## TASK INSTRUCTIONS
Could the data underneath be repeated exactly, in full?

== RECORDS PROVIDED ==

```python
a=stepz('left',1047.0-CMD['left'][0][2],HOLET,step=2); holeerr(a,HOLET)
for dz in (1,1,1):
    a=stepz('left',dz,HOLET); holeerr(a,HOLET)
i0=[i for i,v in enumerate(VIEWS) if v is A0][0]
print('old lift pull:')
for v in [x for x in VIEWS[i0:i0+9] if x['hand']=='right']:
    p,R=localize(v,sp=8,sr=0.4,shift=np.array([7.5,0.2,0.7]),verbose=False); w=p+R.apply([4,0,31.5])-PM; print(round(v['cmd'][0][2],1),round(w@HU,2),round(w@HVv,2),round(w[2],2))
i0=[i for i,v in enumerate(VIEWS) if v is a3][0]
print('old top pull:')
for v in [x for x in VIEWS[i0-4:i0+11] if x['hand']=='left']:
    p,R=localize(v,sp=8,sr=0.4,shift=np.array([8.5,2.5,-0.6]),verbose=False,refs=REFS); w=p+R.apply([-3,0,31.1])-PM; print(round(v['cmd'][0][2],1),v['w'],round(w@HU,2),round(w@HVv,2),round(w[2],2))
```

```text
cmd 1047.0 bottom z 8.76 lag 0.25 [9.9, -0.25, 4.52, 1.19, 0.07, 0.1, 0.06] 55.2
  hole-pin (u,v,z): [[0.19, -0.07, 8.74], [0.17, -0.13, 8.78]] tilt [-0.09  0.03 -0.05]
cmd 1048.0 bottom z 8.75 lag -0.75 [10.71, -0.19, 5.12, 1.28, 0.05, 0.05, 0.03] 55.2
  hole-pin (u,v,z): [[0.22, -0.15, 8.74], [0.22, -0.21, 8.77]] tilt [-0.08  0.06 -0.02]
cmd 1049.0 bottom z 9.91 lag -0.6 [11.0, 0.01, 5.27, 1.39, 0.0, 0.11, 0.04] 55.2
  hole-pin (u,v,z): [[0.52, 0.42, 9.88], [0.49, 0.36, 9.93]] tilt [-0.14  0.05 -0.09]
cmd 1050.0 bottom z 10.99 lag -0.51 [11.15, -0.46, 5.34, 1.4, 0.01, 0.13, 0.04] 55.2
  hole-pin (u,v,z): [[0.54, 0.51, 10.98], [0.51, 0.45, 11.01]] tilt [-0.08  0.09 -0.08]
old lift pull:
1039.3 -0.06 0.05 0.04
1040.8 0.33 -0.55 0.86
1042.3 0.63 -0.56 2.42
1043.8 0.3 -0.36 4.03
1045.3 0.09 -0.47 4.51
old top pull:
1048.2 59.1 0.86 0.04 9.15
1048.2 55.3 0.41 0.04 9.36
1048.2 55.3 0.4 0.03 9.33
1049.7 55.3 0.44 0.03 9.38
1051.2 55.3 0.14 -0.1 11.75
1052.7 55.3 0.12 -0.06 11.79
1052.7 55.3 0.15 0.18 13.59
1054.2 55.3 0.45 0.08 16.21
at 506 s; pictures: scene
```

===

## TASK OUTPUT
```python
a=stepz('left',1047.0-CMD['left'][0][2],HOLET,step=2); holeerr(a,HOLET)
for dz in (1,1,1):
    a=stepz('left',dz,HOLET); holeerr(a,HOLET)
i0=[i for i,v in enumerate(VIEWS) if v is A0][0]
print('old lift pull:')
for v in [x for x in VIEWS[i0:i0+9] if x['hand']=='right']:
    p,R=localize(v,sp=8,sr=0.4,shift=np.array([7.5,0.2,0.7]),verbose=False); w=p+R.apply([4,0,31.5])-PM; print(round(v['cmd'][0][2],1),round(w@HU,2),round(w@HVv,2),round(w[2],2))
i0=[i for i,v in enumerate(VIEWS) if v is a3][0]
print('old top pull:')
for v in [x for x in VIEWS[i0-4:i0+11] if x['hand']=='left']:
    p,R=localize(v,sp=8,sr=0.4,shift=np.array([8.5,2.5,-0.6]),verbose=False,refs=REFS); w=p+R.apply([-3,0,31.1])-PM; print(round(v['cmd'][0][2],1),v['w'],round(w@HU,2),round(w@HVv,2),round(w[2],2))
```

```text
cmd 1047.0 bottom z 8.76 lag 0.25 [9.9, -0.25, 4.52, 1.19, 0.07, 0.1, 0.06] 55.2
  hole-pin (u,v,z): [[0.19, -0.07, 8.74], [0.17, -0.13, 8.78]] tilt [-0.09  0.03 -0.05]
cmd 1048.0 bottom z 8.75 lag -0.75 [10.71, -0.19, 5.12, 1.28, 0.05, 0.05, 0.03] 55.2
  hole-pin (u,v,z): [[0.22, -0.15, 8.74], [0.22, -0.21, 8.77]] tilt [-0.08  0.06 -0.02]
cmd 1049.0 bottom z 9.91 lag -0.6 [11.0, 0.01, 5.27, 1.39, 0.0, 0.11, 0.04] 55.2
  hole-pin (u,v,z): [[0.52, 0.42, 9.88], [0.49, 0.36, 9.93]] tilt [-0.14  0.05 -0.09]
cmd 1050.0 bottom z 10.99 lag -0.51 [11.15, -0.46, 5.34, 1.4, 0.01, 0.13, 0.04] 55.2
  hole-pin (u,v,z): [[0.54, 0.51, 10.98], [0.51, 0.45, 11.01]] tilt [-0.08  0.09 -0.08]
old lift pull:
1039.3 -0.06 0.05 0.04
1040.8 0.33 -0.55 0.86
1042.3 0.63 -0.56 2.42
1043.8 0.3 -0.36 4.03
1045.3 0.09 -0.47 4.51
old top pull:
1048.2 59.1 0.86 0.04 9.15
1048.2 55.3 0.41 0.04 9.36
1048.2 55.3 0.4 0.03 9.33
1049.7 55.3 0.44 0.03 9.38
1051.2 55.3 0.14 -0.1 11.75
1052.7 55.3 0.12 -0.06 11.79
1052.7 55.3 0.15 0.18 13.59
1054.2 55.3 0.45 0.08 16.21
at 506 s; pictures: scene
```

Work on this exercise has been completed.